Los fósiles analizados ahora por el equipo internacional (dientes, vértebras, huesos del cráneo y de las extremidades) se encontraron en los yacimientos de Los Caños y Zorralbo I. Isasmendi indicó que «los espinosaurios eran dinosaurios carnívoros fácilmente distinguibles de otros terópodos por su cráneo bajo y alargado, con mandíbulas provistas de dientes cónicos similares a los de los cocodrilos actuales». Estos animales tenían brazos largos y robustos, con manos de tres dedos que terminaban en potentes garras. Algunos incluso presentaban una característica vela dorsal. Habitaban cerca de lagos y ríos, y se alimentaban principalmente de peces, aunque también podían cazar otros animales.

Durante su tesis doctoral, Erik Isasmendi revisó el material en el museo y obtuvo resultados novedosos que han servido para su tesis y para el artículo que acaba de publicar el equipo de investigadores.

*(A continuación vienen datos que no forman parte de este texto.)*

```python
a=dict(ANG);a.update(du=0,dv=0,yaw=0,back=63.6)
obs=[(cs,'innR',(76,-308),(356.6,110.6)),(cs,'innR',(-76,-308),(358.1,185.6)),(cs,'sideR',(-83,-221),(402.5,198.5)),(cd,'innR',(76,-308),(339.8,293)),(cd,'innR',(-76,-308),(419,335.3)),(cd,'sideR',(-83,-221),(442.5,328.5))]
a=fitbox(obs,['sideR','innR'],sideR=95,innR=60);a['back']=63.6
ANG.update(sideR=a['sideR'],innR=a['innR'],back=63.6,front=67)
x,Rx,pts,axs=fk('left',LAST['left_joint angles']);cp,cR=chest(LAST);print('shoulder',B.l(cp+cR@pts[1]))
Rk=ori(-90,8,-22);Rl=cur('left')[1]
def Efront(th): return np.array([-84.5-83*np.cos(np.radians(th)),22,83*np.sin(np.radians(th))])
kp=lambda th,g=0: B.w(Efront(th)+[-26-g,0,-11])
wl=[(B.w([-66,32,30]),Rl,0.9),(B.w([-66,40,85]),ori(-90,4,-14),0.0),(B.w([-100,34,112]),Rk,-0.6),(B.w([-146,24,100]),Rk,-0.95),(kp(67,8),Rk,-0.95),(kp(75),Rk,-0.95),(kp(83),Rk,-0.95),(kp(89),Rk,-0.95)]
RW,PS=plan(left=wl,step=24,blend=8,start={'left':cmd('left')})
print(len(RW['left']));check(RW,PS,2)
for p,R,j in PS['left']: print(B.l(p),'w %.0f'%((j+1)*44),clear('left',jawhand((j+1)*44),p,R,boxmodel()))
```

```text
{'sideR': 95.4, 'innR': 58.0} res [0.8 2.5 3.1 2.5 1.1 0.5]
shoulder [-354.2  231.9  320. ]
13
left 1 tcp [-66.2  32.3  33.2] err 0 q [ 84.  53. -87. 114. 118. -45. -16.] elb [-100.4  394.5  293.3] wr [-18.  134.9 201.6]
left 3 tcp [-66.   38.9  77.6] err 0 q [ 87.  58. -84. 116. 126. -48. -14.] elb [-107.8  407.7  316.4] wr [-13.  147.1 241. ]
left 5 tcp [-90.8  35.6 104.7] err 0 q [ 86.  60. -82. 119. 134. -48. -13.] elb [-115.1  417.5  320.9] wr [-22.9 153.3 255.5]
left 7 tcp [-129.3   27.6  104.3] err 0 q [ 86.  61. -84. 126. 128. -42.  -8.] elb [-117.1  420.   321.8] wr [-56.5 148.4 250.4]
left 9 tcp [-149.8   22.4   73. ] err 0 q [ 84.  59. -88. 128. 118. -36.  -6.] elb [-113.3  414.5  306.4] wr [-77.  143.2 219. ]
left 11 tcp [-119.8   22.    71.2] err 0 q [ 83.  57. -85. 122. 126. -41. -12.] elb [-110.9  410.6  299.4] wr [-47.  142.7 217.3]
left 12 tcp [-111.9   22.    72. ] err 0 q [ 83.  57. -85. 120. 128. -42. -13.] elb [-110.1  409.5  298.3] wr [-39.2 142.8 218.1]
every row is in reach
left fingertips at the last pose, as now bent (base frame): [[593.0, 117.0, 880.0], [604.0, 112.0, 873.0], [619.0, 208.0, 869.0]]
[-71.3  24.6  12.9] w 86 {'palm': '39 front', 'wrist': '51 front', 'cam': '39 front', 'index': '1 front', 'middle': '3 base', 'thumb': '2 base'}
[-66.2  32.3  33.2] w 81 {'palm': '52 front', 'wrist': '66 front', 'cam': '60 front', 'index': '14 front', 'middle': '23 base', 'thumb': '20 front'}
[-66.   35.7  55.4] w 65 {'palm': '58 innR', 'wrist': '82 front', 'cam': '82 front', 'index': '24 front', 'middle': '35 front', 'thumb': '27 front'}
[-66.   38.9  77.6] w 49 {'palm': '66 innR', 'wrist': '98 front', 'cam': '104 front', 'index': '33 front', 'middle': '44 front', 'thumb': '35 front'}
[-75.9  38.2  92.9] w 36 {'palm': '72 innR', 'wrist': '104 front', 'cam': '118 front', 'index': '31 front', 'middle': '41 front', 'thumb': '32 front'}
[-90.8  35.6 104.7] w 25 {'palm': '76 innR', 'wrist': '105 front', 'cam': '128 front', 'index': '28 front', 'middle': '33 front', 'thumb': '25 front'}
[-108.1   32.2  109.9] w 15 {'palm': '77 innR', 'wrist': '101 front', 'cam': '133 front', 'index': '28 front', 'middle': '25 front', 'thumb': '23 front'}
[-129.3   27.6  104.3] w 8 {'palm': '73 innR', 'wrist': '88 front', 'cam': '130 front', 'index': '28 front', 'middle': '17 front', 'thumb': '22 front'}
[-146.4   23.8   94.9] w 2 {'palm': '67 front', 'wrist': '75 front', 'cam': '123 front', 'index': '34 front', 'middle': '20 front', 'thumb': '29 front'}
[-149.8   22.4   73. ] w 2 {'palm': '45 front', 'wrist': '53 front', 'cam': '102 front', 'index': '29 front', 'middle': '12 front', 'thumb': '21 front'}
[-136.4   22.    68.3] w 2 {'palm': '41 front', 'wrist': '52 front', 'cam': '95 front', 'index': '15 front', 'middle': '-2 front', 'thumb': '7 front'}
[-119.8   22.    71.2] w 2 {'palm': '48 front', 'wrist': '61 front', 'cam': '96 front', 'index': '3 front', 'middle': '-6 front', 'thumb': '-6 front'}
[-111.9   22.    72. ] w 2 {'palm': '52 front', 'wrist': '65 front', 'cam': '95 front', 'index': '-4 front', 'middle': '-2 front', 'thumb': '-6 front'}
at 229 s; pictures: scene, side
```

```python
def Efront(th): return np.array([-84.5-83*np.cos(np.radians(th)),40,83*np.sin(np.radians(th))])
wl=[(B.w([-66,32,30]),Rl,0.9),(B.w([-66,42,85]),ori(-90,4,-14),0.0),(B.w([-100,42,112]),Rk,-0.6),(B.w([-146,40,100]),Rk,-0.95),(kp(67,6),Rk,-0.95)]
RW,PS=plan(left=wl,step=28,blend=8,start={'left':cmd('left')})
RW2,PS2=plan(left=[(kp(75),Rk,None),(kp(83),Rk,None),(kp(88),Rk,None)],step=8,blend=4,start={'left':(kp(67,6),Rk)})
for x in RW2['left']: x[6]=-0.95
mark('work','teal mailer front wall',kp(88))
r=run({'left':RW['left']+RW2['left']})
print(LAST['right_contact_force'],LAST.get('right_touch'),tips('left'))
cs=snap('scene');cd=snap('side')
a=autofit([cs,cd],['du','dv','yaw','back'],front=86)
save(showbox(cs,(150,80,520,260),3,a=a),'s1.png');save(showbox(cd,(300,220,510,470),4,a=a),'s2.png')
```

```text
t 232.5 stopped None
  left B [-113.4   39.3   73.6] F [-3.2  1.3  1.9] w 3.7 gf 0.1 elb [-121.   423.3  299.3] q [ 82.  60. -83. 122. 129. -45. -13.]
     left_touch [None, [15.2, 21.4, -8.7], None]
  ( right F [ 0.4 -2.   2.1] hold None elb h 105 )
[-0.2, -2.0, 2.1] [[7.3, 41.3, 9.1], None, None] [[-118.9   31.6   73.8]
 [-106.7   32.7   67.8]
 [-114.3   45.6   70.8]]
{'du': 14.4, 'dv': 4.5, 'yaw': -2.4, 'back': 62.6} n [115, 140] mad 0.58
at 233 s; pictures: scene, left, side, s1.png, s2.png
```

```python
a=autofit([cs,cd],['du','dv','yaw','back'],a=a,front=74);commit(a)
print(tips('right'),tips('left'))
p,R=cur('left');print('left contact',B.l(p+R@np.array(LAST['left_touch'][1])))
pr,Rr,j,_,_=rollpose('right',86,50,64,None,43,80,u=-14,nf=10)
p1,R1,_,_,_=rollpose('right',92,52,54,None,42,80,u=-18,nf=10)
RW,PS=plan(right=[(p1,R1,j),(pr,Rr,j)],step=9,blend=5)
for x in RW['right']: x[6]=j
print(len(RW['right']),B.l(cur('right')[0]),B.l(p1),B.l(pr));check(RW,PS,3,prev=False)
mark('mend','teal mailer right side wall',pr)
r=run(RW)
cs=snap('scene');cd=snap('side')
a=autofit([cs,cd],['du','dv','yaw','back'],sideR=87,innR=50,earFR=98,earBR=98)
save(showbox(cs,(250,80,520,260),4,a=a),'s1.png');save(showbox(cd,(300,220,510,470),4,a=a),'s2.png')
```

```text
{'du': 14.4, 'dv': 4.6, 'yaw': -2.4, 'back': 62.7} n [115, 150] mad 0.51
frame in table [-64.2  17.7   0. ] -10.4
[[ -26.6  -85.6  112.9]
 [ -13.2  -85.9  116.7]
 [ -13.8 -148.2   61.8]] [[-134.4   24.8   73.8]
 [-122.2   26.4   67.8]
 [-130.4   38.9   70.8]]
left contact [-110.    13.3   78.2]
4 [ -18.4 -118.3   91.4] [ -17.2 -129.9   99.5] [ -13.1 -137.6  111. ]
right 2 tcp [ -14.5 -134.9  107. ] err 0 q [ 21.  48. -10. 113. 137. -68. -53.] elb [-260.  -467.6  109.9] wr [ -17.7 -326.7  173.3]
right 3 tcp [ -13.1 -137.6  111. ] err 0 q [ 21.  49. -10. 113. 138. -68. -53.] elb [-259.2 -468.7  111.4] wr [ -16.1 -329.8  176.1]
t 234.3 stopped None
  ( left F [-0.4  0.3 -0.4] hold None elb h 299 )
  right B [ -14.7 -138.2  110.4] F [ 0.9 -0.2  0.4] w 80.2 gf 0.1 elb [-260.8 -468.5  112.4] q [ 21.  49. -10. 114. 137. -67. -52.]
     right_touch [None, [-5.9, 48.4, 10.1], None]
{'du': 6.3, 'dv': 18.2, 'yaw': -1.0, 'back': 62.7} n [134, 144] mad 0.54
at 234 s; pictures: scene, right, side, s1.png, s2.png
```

Además de los restos del gran espinosaurio, los investigadores han analizado varios dientes aislados que corresponderían a un segundo terópodo que no forma parte de los espinosaurios. Isasmendi comenta que «por ahora, el terópodo se ha clasificado provisionalmente como un tetanuro indeterminado, una rama de dinosaurios que incluye a varios grupos de terópodos». Meijide apuntó a que al menos hay cuatro especies distintas de dinosuaurios terópodos, cuyos restos podrían ser analizados con las nuevas tecnologías.

Los resultados de este estudio aportan nuevas claves para comprender la diversidad de dinosaurios terópodos presentes en los yacimientos de Los Caños y Zorralbo, así como en el conjunto de la Península Ibérica durante el Cretácico Inferior.

Hasta ahora se han descrito cinco especies distintas de espinosaurios en este período, y los investigadores no descartan que el ejemplar hallado en Soria represente una nueva especie exclusiva de la zona. «El gran espinosaurio de Soria podría corresponder a una forma aún no descrita, aunque será necesario recuperar más restos para confirmar si se trata de una especie diferente a las ya conocidas», señaló Isasmendi.

El hallazgo se enmarca en la formación geológica de Golmayo, un entorno excepcional por su riqueza paleontológica, donde también han aparecido restos fósiles de una variada fauna de vertebrados, entre ellos otros dinosaurios terópodos, cocodrilos, tortugas, lagartos, anfibios, peces óseos, tiburones y mamíferos primitivos. A ello se suman fósiles de invertebrados como moluscos y crustáceos, así como algas y restos vegetales.

Meijide apuntó que han inventariado y catalogado más de 50 yacimientos paleontológicos en la formación Golmayo, consideran que de hace 135 millones de años, varios de ellos «potencialmente excavables».

En cuanto a los restos ya hallados, se encuentran depositados en el museo, «pero no están expuestos y nadie los puede ver. Se guarda, cuando lo que hay es una bomba», lamentó el paleontólogo, quien volvió a reclamar un museo específico como existe en otras comunidades autónomas.